Старая Русса времен Достоевского, погруженная в провинциальную спячку, — город малограмотных мещан, имевших мало общего с теми людьми сложных и высоких страстей, каких изображал Достоевский. Город был для него местом действия, а не обителью его прототипов. Они не жители Старой Руссы прошлого века, лишенной умственной жизни, они во многом условны и говорят иначе, языком часто возвышенным, по своему развитию, образованию они выше современных им обитателей города. Взять хотя бы мальчиков-школьников, того же Колю Красоткина. Да автору и не нужно такое соответствие, у него иные задачи. Но об этом достаточно написано специалистами, хотя бы М. М. Бахтиным.

О его блестящих исследованиях и говорил мне сейчас Георгий Иванович, выводя из них с запалом и категоричностью превосходство Достоевского над всеми писателями мира, разве только с Данте и Гомером сопоставлял его гений. Среди самых верных поклонников Достоевского я не встречал более восторженного и деятельного. В своей любви к Достоевскому он как бы обезличивал себя, не оставляя времени даже для публикации своих скромных работ, никак и ничем не утверждая себя, а все только своего Федора Михайловича, имея в виду только интересы его памяти, его славы, его мемориала.

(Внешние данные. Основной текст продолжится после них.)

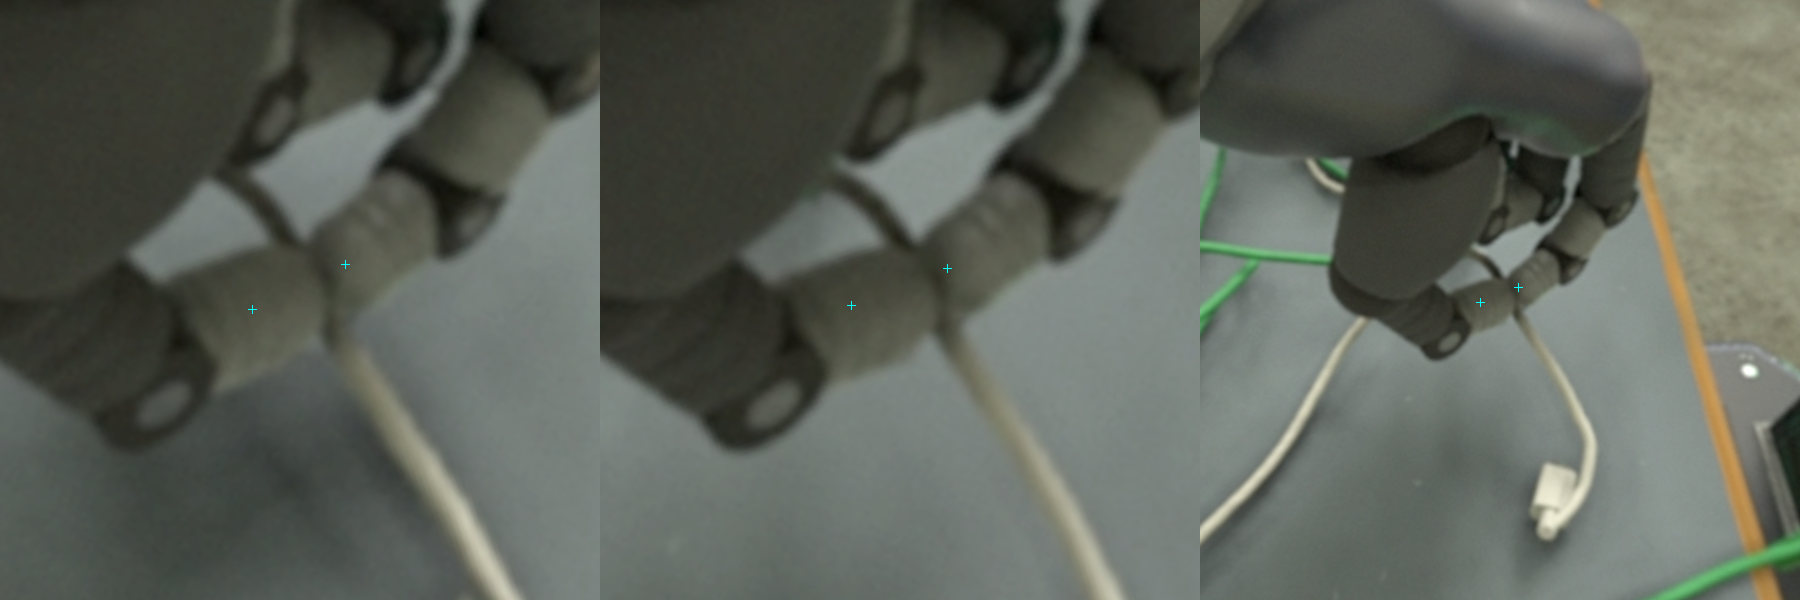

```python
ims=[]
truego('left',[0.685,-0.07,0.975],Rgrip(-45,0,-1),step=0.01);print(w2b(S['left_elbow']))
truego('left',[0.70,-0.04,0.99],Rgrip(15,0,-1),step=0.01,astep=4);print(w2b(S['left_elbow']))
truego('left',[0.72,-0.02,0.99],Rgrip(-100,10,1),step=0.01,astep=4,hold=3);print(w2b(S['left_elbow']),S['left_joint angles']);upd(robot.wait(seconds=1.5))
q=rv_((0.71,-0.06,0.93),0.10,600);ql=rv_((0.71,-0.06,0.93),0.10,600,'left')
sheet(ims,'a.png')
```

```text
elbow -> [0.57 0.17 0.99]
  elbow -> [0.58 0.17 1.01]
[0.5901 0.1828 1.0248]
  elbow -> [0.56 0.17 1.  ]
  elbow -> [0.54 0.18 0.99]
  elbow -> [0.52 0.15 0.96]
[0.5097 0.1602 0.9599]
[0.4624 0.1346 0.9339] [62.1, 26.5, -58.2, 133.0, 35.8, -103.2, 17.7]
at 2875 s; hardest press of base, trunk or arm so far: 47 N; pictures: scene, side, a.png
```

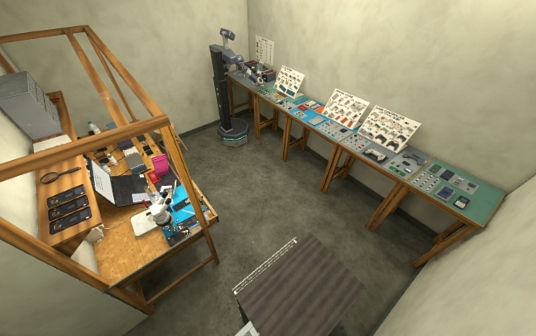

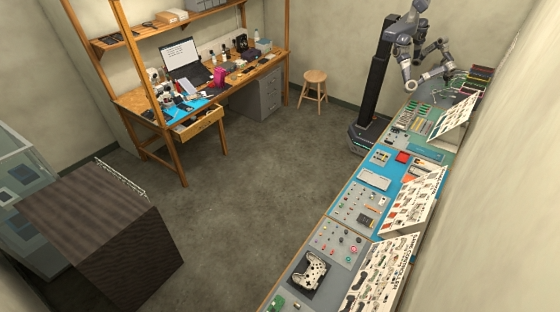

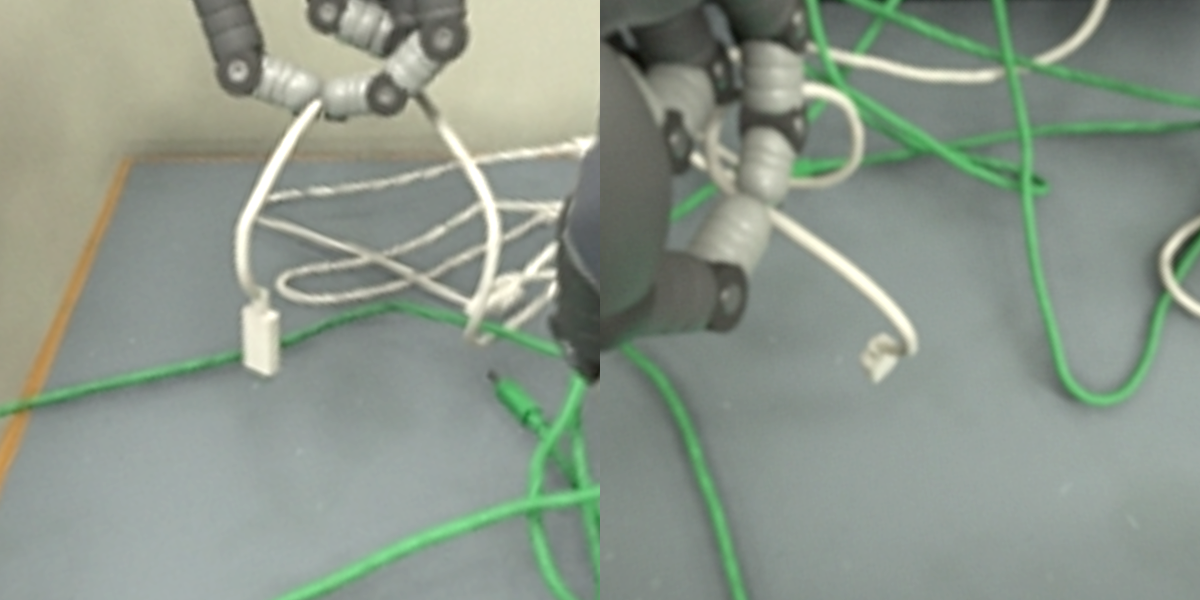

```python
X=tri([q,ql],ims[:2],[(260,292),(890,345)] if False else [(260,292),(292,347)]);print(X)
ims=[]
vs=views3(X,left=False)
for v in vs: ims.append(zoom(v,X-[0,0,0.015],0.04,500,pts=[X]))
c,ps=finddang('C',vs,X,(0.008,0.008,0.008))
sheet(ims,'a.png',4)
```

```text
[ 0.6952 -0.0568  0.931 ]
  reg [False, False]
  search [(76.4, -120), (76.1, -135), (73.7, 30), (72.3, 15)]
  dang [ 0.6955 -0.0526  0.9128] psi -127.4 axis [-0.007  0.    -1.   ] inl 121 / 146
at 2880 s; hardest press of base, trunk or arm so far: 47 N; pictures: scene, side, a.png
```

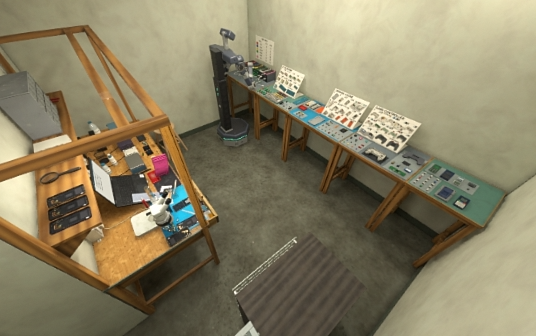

Он занялся этим музеем, вроде бы воплощая свою мечту, проверяя себя как личность, и в этом, как и многие страстные натуры, дошел до отказа от себя, полностью растворяя себя в служении своему кумиру. Как это сочеталось в нем? Откуда он черпал свой пылающий энтузиазм и чем поддерживал его? В его воспаленной отзывчивости временами появлялась сверхчувствительность. Как будто он воспринимал неслышные обычному уху частоты. Я знал его давно, но только сейчас начал ощущать, сколько в нем непонятного. Так же как и в Андриане Савельиче, неустанном философе, который успел осмыслить все, кроме собственной жизни. Его ум не помогал ему, его размышлениям всегда что-то мешало превратиться в убеждения. Философия расплавляла его характер. Этим летом он отдал свой садовый домик малознакомой женщине с больным ребенком, а сыну своему пожалел дать лодку на отпуск. Он каждым поступком противоречил себе, делал как бы себе наперекор. Я знал его и не понимал его. Да что Андриан — дочь моя, которая выросла у меня на глазах, у которой я знал каждую родинку, разве я знал, почему она сменила свои увлечения? Она была мне непонятнее, может, всех других людей. Я огляделся и обнаружил, что самые близкие мне люди часто таинственны в своих действиях и я не понимаю, что ими движет. Словно это «черные ящики»; я знаю только, чтó они говорят, чтó делают, но не знаю почему. А я сам для себя разве не бываю тоже «черным ящиком»? Почему, например, таким важным показался мне этот мемориал?